Updated Google Patent Hints At Linkage Penalties and Site Expiry by rustybrick at SE RoundTable September 19, 2008
Thanks for the info. This explains some of the things people on this forum have been noticing about things like redesigned content dropping in rankings. I'm interested to see how they determine which sites could legitimately get a lot of links in a short period of time. It seems like they are saying if your site has dynamic offerings, then you could technically get away with getting a lot of links at once. I just hate trying to decipher what exactly they mean in their legal patent talk. This patent is better than the last one for readability, but still requires an extra read through or two.
Thanks for the info minstrel, Interesting stuff there. I am the same, I hate trying to decipher or assume anything that is writen as "may be used" or "could be used". But I guess the nature of Google's success is it's ability to keep the important factors a secret, and to keep everybody else guessing. Interesting none the less. Cheers James
this is a bit disturbing on many levels, and it might explain some of the crap we have seen from google in recent months so if you buy a domain that has been parked for a few months, and it fits your site idea perfectly, and you pay good money for the domain, and you put up your site that is in the same topic and niche of the original site that had the backlinks, google might say "the backlinks from before are now worth zero" that is ridiculous if links are out there, they should be treated equally, regardless of who owned the domain, if the links are irrelevant topic-wise, then score them a little less, but don't disregard somewhat relevant links just because a site was parked for awhile..... I have had sites on a server that got hacked and it took us almost a month to fix all the problems and get the sites back up and running, and google decided to zero the PR on a bunch of them, how fair is that????? and se traffic from google has plummeted! chalk one up for a victory to the hackers, thanks to google
Well the information here is certainly helpful because it clears out a lot of doubts and confusion that we had earlier. Google has been very secretive about their algorithm and I think the interpretation from this article actually more or less comes close to the actual one.

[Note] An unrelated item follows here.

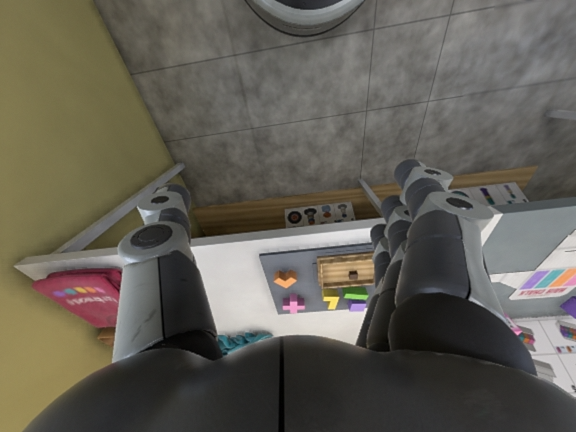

"The dates that links appear can also be used to detect "spam," where owners of documents or their colleagues create links to their own document for the purpose of boosting the score assigned by a search engine. A typical, "legitimate" document attracts back links slowly. A large spike in the quantity of back links may signal a topical phenomenon (e.g., the CDC web site may develop many links quickly after an outbreak, such as SARS), or signal attempts to spam a search engine (to obtain a higher ranking and, thus, better placement in search results) by exchanging links, purchasing links, or gaining links from documents without editorial discretion on making links." I am little confused. Is Google going to penalize a site that gets lot of backlinks quickly? The word Spam is used in the above paragraph? If so, then what will happen if a person build thousands of backlinks for its competitor everyday so that he gets penalized ?
this is one of the biggest misconceptions in SEO. "penalized" in this instance (unless banned) means only ignoring the new links would you risk building thousands of backlinks for a competitor? what if they only ignored 5/6ths of them and the rest powered your competitor straight past you?
I think many would risk it, at least experiment on some other sites to see effects before doing it on the specific site that you want to pass I bet there are 1000's of such experiments going on all over the web right now and probably 1000's of innocent sites being experimented on by black hatters without even the knowledge of the site owners
Thanks for the good read! What surprised me the most whilst reading it is that they seem to look negatively upon link exchanges, I didn't know they were against that. I personally don't like link exchanges but the general consensus seems to be that link exchanges are good and are welcomed by google. I guess they're wrong.
Thanks for sharing it. This answers few of my questions about dropped search ranking for some major keywords on one of my site.
I agree with this point 100%. "Getting links too fast" has always been a myth - if Google wants to allow competitors to knock each other out of SERPs with childish linking strategies, then Google has probably jumped the shark.